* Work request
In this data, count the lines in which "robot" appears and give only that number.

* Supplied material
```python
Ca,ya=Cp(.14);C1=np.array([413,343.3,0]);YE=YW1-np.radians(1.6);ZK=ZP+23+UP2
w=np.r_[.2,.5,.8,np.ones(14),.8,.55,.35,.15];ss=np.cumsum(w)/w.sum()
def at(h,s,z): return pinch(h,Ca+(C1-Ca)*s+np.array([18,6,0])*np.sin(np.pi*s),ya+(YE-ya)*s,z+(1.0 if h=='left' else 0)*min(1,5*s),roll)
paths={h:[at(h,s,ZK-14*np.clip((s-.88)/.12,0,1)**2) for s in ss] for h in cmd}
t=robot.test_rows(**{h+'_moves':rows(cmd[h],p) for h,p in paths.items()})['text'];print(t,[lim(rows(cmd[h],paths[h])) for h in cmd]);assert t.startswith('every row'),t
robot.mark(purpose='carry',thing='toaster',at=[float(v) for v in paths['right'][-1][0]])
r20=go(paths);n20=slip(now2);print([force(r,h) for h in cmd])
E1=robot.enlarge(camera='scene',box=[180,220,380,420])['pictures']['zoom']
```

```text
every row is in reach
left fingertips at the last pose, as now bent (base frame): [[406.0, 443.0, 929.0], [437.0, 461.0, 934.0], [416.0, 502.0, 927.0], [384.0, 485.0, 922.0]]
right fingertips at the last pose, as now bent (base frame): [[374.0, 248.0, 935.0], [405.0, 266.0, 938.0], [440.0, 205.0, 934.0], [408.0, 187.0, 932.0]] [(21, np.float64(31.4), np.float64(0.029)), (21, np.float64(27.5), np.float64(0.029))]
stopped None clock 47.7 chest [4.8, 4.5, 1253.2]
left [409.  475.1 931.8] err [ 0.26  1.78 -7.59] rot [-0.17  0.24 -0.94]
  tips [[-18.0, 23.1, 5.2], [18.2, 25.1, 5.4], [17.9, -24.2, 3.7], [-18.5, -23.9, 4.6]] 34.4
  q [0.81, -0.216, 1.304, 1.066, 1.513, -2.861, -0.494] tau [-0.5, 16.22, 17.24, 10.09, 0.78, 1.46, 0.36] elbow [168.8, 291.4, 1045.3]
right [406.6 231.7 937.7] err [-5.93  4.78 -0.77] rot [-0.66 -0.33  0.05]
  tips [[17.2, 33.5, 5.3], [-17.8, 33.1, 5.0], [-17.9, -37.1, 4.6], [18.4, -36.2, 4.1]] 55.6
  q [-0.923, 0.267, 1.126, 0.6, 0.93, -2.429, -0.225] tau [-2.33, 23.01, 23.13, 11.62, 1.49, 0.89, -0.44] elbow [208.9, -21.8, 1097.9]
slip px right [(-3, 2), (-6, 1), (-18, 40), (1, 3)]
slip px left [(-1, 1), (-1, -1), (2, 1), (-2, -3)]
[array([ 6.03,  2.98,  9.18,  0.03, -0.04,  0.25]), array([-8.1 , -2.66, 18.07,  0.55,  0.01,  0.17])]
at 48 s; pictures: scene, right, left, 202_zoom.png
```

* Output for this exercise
3